The argument sought to be struck out dealt with references to the Civil Code of Québec (CCQ) and the Interpretation Act (the Act), sections 8.1 and 8.2. The paragraphs of argument (paragraphs 23-26 of the pleadings) in issue were:

• In the alternative, the Appellant should be entitled to a deduction for that portion of each of the Donations that exceeded the value of any benefit or remuneration obtained from each of the Donation (excluding the value of any tax advantage).

• Under the civil law, Article 1810 of the CCQ expressly provides that “a remunerative gift … constitutes a gift … for the value in excess of that of the remuneration”. Consequently, to the extent that the Loans or some aspect thereof may have constituted remuneration to the Appellant, the Donations less the remuneration constituted a “gift” in Québec through operation of sections 8.1 and 8.2 of the Interpretation Act.

• Had the Appellant been resident of Québec during the Taxation Years, he would unquestionably be entitled under section 118.1 of the Act to a deduction of the portion of the Donations in excess of the remuneration.

• Parliament did not intend for section 118.1 of the Act to produce radically different results for taxpayers in Québec that would not apply to taxpayers in the rest of Canada.

None of the taxpayers involved had made his/her donations in Quebec. Therefore, this was what is referred to in Canada as a ‘bijural’ argument – that the civil law applicable in Quebec can be compared to and influence the common law applicable in the rest of Canada. His Honour comprehensively rejected this argument.

Sections 8.1 and 8.2 of the Interpretation Act provide that:

8.1 Both the common law and the civil law are equally authoritative and recognized sources of the law of property and civil rights in Canada and, unless otherwise provided by law, if in interpreting an enactment it is necessary to refer to a province’s rules, principles or concepts forming part of the law of property and civil rights, reference must be made to the rules, principles and concepts in force in the province at the time the enactment is being applied.

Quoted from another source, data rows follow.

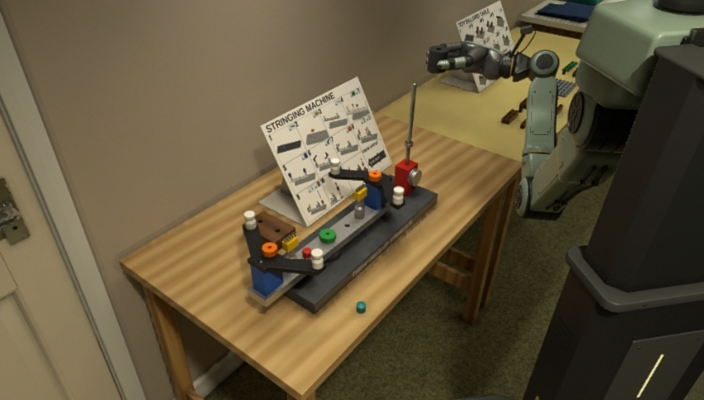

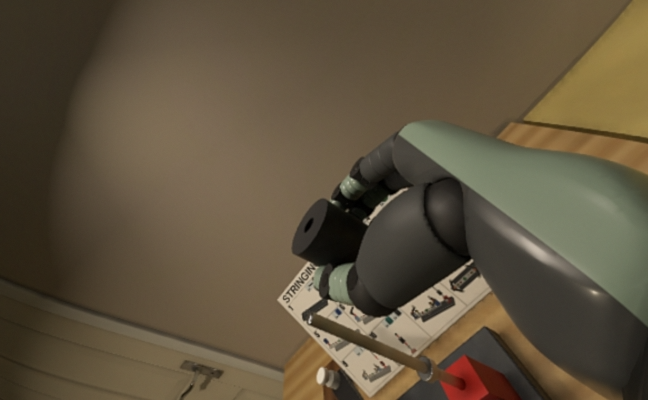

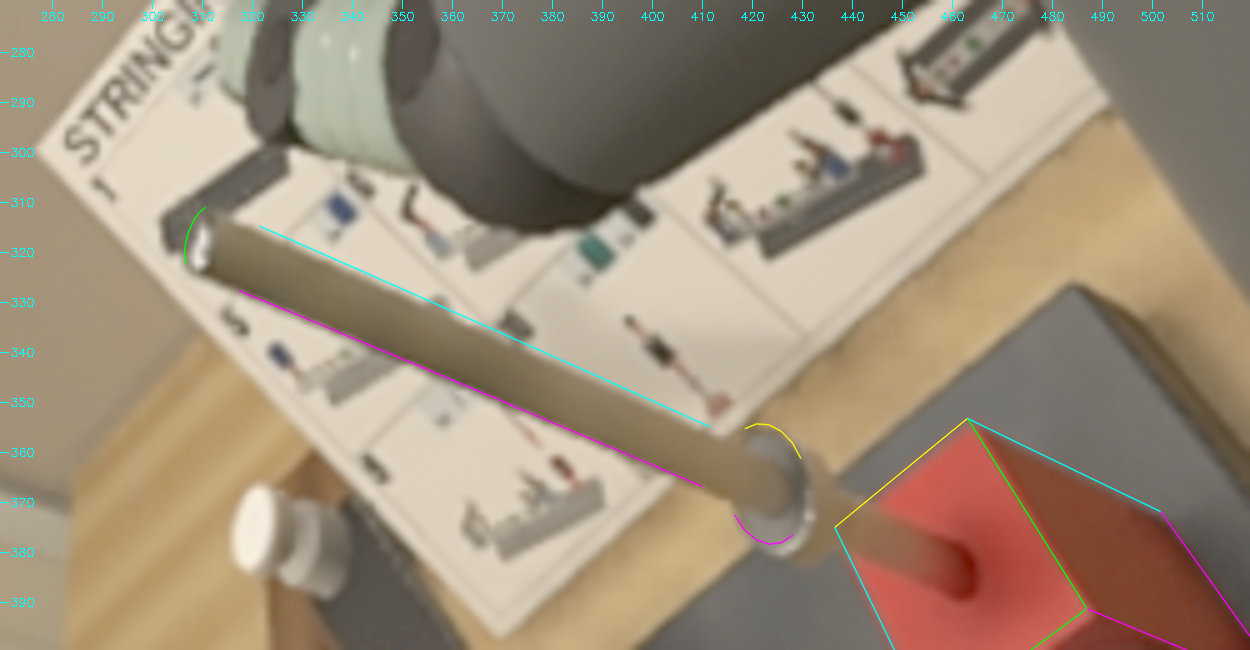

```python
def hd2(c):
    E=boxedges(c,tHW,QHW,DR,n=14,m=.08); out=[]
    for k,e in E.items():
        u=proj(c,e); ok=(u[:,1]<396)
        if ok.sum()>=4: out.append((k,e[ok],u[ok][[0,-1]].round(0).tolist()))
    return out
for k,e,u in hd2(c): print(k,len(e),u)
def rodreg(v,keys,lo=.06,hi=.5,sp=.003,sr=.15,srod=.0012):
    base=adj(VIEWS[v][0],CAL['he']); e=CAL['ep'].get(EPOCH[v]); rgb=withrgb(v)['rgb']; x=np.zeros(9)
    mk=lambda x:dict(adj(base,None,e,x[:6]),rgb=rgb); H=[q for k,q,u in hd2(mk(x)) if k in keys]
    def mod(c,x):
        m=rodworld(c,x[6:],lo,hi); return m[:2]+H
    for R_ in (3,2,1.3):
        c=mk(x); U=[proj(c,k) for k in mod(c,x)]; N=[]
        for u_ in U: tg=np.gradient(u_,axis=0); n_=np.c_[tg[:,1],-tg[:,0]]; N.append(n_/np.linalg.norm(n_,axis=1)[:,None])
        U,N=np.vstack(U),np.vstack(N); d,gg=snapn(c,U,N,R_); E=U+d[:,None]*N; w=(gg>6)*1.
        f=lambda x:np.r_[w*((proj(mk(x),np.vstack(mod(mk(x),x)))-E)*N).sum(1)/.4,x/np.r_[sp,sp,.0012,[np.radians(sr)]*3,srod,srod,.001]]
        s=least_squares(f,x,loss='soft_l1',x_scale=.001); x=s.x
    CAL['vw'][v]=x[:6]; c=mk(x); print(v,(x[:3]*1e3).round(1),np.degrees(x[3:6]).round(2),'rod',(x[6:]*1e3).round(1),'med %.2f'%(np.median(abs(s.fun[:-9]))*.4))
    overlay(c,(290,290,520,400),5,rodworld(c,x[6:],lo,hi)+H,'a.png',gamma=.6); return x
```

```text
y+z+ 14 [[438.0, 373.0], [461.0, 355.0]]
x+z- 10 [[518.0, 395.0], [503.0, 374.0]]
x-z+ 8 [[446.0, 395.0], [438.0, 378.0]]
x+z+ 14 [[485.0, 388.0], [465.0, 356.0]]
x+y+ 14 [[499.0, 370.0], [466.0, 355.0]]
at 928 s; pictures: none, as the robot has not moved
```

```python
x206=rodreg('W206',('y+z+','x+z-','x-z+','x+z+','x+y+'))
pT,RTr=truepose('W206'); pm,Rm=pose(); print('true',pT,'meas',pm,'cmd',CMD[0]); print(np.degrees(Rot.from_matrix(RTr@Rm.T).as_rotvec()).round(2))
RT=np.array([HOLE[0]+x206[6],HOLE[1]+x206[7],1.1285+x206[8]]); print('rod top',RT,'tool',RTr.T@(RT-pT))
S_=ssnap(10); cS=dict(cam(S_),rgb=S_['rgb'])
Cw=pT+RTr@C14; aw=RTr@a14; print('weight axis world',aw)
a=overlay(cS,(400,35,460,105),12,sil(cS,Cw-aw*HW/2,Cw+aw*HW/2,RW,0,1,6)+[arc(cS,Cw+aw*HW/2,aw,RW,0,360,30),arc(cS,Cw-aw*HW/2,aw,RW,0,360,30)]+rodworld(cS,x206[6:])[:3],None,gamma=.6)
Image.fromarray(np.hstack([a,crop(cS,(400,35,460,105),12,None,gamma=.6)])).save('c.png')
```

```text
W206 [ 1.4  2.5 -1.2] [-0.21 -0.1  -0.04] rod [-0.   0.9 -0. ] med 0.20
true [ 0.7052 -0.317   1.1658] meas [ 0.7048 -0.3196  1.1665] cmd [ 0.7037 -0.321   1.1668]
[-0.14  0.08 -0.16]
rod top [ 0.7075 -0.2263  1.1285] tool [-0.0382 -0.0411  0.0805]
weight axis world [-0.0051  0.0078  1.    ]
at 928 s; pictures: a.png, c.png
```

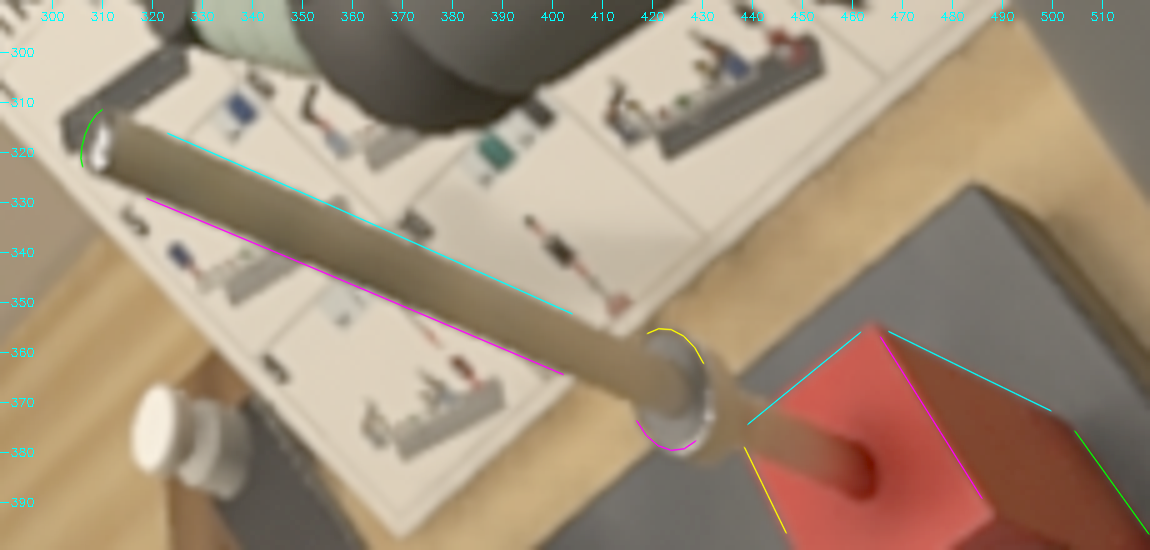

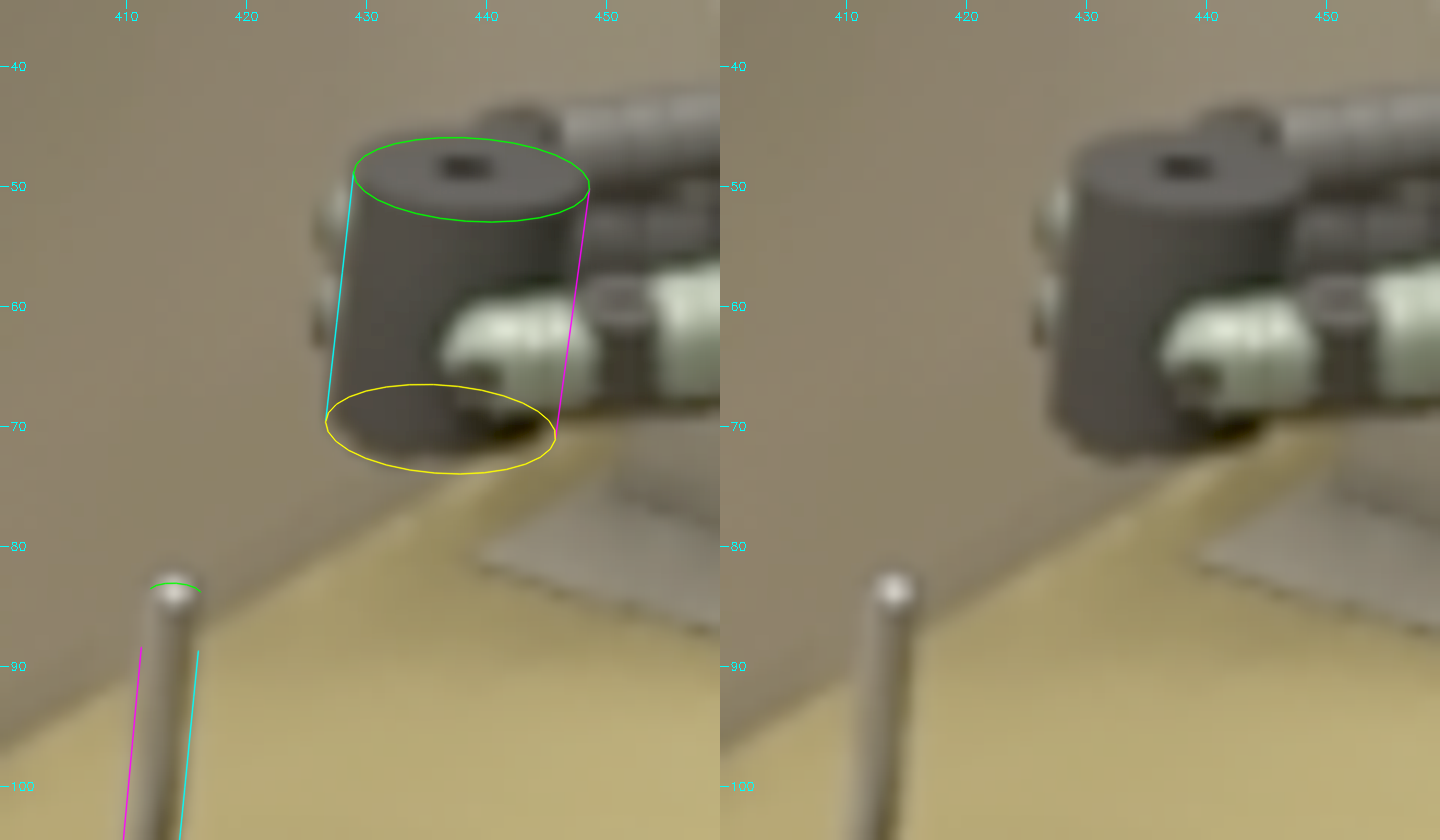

8.2 Unless otherwise provided by law, when an enactment contains both civil law and common law terminology, or terminology that has a different meaning in the civil law and the common law, the civil law terminology or meaning is to be adopted in the Province of Quebec and the common law terminology or meaning is to be adopted in the other provinces.

Based on these provisions, the Crown’s position was that for the purposes of section 118.1 of the Income Tax Act, “gift” as defined in Québec was to apply in Québec, and “gift” as defined in common law jurisdictions was to apply in those jurisdictions. Thus, though the definition of gift is codified in Quebec in line with civil law practice, the Québec codified definition of gift could not apply in the rest of Canada and vice versa. His Honour said that this position was “unassailable” (at [10]).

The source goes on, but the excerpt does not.